Kein Nachholbedarf beim Sozialen

Die jüngsten Einlassungen, die Wirtschaftskompetenz der SPD zu steigern, kamen von Parteichef und Bundeswirtschaftsminister Sigmar Gabriel, dem Vorsitzenden der SPD-Bundestagsfraktion Thomas Oppermann, dem niedersächsischen Ministerpräsidenten Stephan Weil und dem hessischen Landesvorsitzenden Thorsten Schäfer-Gümbel. Die Stichworte klingen vielversprechend: Digitalisierung der Wirtschaft, leistungsfähige Infrastruktur, Fachkräftequalifizierung, wettbewerbsfähige Standortkosten, neues Wachstum und Innovation, ein positives Bild von Selbständigkeit und Gründungen. Die Nagelprobe anlässlich konkreter Entscheidungen auch im Widerstreit mit bisherigen Positionen steht allerdings aus. Ebenso die nötige moralische, formale und politische Unterstützung derjenigen, die neues Denken mitbringen und sich von den Statthaltern sozialdemokratischer Gewissheiten nicht beeindrucken lassen.

Die SPD hat auf dem sozialpolitischen Feld keinen Nachhol- und Nachhilfebedarf. Umso mehr schwächelt sie auf dem zweiten Feld, auf dem Wahlen gewonnen werden: bei der wirtschaftlichen Kompetenz. Hier vor allem muss sie ihr Profil stärken, und dazu will ich mit einem kleinen Katalog von Beispielen beitragen. Initiativen zur fachlichen Qualifizierung angesichts eines um sich greifenden Fachkräftemangels sind ebenso richtig und hochwillkommen wie Initiativen zum Erhalt und Ausbau der Infrastruktur (Breitband), zur Verbesserung der Erwerbstätigkeit (und gleichen Bezahlung) von Frauen, zur sicheren und bezahlbaren Energieversorgung oder zum Transfer von Forschungs- und Entwicklungsergebnissen in die Wirtschaft. Aber mehr noch muss die SPD an einem wirtschaftlichen »Überbau« arbeiten, um aufzuschließen. Damit meine ich eine generelle Wertschätzung und Anerkennung von Unternehmertum, beruflicher Selbständigkeit und Existenzgründungen. Wenn ein SPD-Politiker einen Existenzgründer trifft, sollte er ihn weniger nach seiner Selbstausbeutung und Altersversorgung, nach Sozialräumen und Arbeitszeitregelungen als vielmehr nach Gründungskapital, bürokratischen Auflagen und dem Steuervollzug fragen.

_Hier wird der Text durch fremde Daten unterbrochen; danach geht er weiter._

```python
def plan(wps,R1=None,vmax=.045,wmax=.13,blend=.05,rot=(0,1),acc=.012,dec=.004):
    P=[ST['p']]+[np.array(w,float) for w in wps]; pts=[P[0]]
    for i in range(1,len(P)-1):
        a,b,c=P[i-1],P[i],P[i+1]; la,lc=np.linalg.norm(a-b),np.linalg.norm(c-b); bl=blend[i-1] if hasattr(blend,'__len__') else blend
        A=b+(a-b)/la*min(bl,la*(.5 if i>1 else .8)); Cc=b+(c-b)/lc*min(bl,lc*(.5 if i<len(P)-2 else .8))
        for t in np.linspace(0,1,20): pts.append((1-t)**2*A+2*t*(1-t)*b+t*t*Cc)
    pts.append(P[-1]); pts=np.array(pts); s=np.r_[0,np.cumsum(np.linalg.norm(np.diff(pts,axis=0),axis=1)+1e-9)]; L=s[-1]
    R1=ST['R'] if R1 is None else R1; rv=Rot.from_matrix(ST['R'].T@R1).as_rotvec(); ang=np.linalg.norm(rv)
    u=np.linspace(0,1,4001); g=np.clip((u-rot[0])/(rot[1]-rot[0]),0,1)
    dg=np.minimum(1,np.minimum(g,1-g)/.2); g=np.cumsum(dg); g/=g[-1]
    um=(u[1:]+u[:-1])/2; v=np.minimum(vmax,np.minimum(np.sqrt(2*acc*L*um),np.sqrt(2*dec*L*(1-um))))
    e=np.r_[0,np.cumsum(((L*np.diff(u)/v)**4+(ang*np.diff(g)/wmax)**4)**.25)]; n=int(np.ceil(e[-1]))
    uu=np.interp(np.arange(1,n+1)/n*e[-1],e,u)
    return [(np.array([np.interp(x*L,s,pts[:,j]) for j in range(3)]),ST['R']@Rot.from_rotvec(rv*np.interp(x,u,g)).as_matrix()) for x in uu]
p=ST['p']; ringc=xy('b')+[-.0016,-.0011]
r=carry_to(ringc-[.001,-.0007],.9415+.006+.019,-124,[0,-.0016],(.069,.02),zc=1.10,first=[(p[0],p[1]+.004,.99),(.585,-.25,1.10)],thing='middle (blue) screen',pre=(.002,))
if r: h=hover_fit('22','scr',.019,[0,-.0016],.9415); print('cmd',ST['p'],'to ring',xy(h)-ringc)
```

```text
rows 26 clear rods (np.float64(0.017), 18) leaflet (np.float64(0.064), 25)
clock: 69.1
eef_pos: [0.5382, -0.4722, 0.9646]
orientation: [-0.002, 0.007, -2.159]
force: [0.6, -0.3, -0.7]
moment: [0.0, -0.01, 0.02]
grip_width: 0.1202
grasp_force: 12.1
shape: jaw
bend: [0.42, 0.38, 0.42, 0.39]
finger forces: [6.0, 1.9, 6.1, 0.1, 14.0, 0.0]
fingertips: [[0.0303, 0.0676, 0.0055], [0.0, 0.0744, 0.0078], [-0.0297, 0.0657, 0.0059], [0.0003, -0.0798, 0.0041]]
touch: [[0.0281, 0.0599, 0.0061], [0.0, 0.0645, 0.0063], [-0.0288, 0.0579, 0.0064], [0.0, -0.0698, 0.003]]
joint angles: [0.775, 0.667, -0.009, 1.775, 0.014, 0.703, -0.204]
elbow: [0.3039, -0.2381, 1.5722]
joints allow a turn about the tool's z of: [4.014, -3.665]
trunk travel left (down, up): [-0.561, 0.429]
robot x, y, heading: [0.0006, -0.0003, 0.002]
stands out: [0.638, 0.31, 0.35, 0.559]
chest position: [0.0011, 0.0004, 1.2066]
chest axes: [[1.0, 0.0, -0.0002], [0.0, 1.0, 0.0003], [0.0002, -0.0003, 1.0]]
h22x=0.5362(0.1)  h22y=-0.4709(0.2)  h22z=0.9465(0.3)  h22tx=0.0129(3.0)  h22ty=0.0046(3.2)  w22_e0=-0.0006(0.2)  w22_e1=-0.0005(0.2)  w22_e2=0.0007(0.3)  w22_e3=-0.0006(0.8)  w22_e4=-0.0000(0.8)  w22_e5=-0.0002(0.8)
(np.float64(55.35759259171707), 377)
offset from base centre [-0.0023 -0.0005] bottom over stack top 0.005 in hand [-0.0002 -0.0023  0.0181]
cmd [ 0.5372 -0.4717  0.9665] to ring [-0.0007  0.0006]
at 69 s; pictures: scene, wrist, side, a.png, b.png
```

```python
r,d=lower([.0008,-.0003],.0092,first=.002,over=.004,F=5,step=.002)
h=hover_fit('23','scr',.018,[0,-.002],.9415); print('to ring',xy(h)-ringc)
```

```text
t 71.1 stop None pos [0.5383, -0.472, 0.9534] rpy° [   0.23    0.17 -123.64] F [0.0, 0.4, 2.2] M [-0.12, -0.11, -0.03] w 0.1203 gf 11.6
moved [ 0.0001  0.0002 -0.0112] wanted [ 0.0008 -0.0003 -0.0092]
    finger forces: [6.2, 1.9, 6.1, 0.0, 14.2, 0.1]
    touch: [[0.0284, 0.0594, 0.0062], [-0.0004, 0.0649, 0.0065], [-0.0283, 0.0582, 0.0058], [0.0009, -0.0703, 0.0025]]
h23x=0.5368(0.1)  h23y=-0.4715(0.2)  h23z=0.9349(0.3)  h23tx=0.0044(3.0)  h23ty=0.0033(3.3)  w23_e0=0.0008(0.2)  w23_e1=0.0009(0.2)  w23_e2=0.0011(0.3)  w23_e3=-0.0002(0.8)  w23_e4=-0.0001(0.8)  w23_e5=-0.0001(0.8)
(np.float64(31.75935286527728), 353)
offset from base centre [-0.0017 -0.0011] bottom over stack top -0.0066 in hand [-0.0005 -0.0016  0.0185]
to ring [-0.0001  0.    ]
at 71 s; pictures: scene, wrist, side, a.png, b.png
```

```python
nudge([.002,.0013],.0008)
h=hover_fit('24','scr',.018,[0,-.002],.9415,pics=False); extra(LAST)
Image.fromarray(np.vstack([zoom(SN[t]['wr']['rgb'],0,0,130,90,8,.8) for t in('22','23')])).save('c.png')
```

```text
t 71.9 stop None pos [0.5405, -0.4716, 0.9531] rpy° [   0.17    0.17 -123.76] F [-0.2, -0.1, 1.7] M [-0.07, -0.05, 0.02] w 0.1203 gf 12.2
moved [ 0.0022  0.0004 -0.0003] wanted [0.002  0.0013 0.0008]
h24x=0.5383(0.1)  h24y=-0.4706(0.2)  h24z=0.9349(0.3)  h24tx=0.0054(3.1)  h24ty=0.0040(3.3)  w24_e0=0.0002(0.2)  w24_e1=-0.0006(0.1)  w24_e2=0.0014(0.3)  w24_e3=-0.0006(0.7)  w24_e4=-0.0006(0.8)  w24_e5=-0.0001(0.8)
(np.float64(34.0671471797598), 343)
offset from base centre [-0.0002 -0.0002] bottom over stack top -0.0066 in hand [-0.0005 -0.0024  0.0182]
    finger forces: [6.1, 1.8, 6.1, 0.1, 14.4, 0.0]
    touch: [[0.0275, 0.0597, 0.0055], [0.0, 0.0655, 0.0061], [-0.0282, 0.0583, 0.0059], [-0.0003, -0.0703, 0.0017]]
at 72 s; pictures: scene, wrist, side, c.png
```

Partei der digitalen Aufklärung

Die Würdigung eines unternehmenden Unternehmertums darf sich selbstredend nicht auf Reden bei der örtlichen Industrie- und Handelskammer oder vor der Handwerkskammer beschränken. Sie muss konkret werden:

•    beispielsweise in einem erleichterten Steuervollzug für 4,4 Millionen Selbständige;

•    beispielsweise in der Förderung von Existenzgründern, von unternehmungslustigen und kreativen Jungunternehmern, die zum Vorbild für die nächste Generation werden könnten;

•    beispielsweise durch eine (erneute) an der Betriebspraxis orientierte Durchforstung investitionshemmender Auflagen;

•    beispielsweise durch eine hohe ordnungspolitische Verlässlichkeit bei der Rahmensetzung, um so für mehr Investitionssicherheit zu sorgen;

•    beispielsweise in der Abwehr europäischer Auflagen und Standards, die unnötig wie ein Kropf kostensteigernd und wettbewerbsverzerrend sind (weil der Ehrgeiz in Europa, sie um- und durchzusetzen, unterschiedlich ausgeprägt ist);

•    beispielsweise durch ein Energie- und Rohstoffprogramm, das der deutschen Industrie mittelfristig Perspektiven gibt;

•    beispielsweise durch eine Steuerpolitik, die das Betriebsvermögen des deutschen Mittelstandes und der vielen Familienunternehmen im Vererbungsfall schont und von einer Substanzbesteuerung frei hält.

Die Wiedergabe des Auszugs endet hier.